This study was conducted to compare the growth and economic performances between Swamp and Murrah crossbred buffaloes. The records of 108 Swamp and 276 Murrah crossbred buffaloes born between January 2010 and December 2015 were used in this study. The farm was practicing an extensive grazing system without supplementation from January 2010 to December 2011 (pre-intervention) and a new implementation of supplement in the feeding regime from January 2012 to December 2015 (post-intervention). The birth, weaning, and body weight at three monthly intervals, number of calves born, and mortality rate of calves at different years and during pre- and post-intervention were analyzed using a general linear model procedure. The interventions in 2012 had a positive effect on increasing the number of calves born for both breeds, average birth weight, economic performance, and reduce mortality calf rate.
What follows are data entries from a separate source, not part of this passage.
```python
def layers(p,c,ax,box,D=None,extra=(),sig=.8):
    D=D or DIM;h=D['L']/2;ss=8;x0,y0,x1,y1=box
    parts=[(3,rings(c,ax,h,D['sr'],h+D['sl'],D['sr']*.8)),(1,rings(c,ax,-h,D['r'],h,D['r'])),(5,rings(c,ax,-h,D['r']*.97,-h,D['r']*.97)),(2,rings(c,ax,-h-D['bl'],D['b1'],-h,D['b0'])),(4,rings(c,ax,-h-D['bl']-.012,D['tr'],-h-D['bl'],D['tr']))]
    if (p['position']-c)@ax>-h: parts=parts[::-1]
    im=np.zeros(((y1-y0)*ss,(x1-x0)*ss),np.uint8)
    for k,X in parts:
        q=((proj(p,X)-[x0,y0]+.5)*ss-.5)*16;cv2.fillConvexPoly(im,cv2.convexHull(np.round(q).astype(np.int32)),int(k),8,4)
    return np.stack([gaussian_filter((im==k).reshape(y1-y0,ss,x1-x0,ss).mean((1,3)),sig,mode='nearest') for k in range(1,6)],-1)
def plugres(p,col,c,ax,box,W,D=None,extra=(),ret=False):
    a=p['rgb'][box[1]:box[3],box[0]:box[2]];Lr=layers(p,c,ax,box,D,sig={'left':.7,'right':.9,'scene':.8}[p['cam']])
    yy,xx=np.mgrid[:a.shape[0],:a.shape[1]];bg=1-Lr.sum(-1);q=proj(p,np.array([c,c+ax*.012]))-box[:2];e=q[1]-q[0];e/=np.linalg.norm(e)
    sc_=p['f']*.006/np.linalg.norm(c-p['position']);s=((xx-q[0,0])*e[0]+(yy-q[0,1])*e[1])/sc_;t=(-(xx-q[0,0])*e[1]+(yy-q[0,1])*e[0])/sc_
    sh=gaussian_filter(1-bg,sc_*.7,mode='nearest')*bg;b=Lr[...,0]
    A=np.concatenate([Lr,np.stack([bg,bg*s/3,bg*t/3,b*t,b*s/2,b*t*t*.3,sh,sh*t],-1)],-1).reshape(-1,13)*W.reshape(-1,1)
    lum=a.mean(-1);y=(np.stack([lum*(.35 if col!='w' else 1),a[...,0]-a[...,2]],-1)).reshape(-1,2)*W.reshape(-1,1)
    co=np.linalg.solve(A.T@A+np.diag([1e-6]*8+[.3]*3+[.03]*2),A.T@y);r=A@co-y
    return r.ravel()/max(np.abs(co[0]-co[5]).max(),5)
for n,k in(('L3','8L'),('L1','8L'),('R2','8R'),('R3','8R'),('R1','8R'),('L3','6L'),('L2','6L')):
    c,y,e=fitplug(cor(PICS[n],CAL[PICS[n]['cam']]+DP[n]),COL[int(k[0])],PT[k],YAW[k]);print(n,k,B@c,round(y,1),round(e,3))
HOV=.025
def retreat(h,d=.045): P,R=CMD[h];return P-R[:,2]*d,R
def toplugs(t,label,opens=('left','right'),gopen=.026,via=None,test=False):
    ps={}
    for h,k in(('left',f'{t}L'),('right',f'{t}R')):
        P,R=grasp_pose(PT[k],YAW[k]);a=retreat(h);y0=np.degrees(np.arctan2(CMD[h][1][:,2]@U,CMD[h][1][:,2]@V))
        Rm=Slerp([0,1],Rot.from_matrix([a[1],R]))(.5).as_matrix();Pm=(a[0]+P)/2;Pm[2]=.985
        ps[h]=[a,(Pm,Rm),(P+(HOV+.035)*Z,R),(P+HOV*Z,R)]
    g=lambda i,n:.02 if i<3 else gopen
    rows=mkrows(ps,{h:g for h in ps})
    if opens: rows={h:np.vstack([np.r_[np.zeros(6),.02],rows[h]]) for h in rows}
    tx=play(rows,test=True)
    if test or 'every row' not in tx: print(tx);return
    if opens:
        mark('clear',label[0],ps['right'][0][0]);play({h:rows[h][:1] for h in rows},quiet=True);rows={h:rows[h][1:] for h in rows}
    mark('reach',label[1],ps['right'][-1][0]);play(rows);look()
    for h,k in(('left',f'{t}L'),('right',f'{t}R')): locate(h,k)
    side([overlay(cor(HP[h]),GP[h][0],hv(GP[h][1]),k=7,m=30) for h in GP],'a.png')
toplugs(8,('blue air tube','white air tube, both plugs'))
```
As a result, the birth weight of Murrah crossbred buffaloes was higher (36.63 ± 0.50 kg) than Swamp buffaloes (34.69 ± 0.40 kg) (p
< 0.05). The average pre-weaning daily weight gain for Swamp and Murrah crossbred buffaloes was 0.73 and 0.98 kg/day (p
< 0.05), while the average post-weaning daily weight gain was 0.39 and 0.44 kg/day, respectively (p
< 0.05). The Swamp and Murrah crossbred buffaloes achieved the targeted market weight of 250 kg at 18 and 15 months old, respectively, while the targeted breeding weight of 385 kg was achieved at 30 and 26 months old, respectively. In this farm, on average a total of 64 calves were born yearly, with the ratio number of born calves per number of mated dams recorded higher in Murrah crossbred buffaloes as compared to Swamp buffalo (0.64 vs. 0.37) (p
< 0.05). Furthermore, the average number of calves born in the post-intervention period (January 2012–December 2015) was significantly higher than in the pre-intervention period (January 2010–December 2011), respectively (Swamp: 23 vs. 8 and Murrah crossbred: 53 vs. 31, respectively) (p
< 0.05). Partial budget method was used to estimate the net gain or loss between the two breeds. The average annual revenue was 2304.14 MYR (566.13 USD) for Swamp buffaloes and 4531.50 MYR (1113.39 USD) for Murrah crossbred buffaloes. The average annual cost saving was 340.02 MYR (83.54 USD) for Swamp and 215.75 MYR (53.01 USD) for Murrah crossbred buffaloes. On the other hand, annual added cost was 84.95 MYR (20.87 USD) for Swamp and 96.76 MYR (23.77 USD) for Murrah crossbred buffaloes. Therefore, the annual net benefit was 2559.21 MYR (628.80 USD) for Swamp and 4650.49 MYR (1142.63 USD) for Murrah crossbred buffaloes. As a conclusion, this study had shown that the higher average daily weight gain contributes to better cost savings, as shown by the crossbred buffaloes.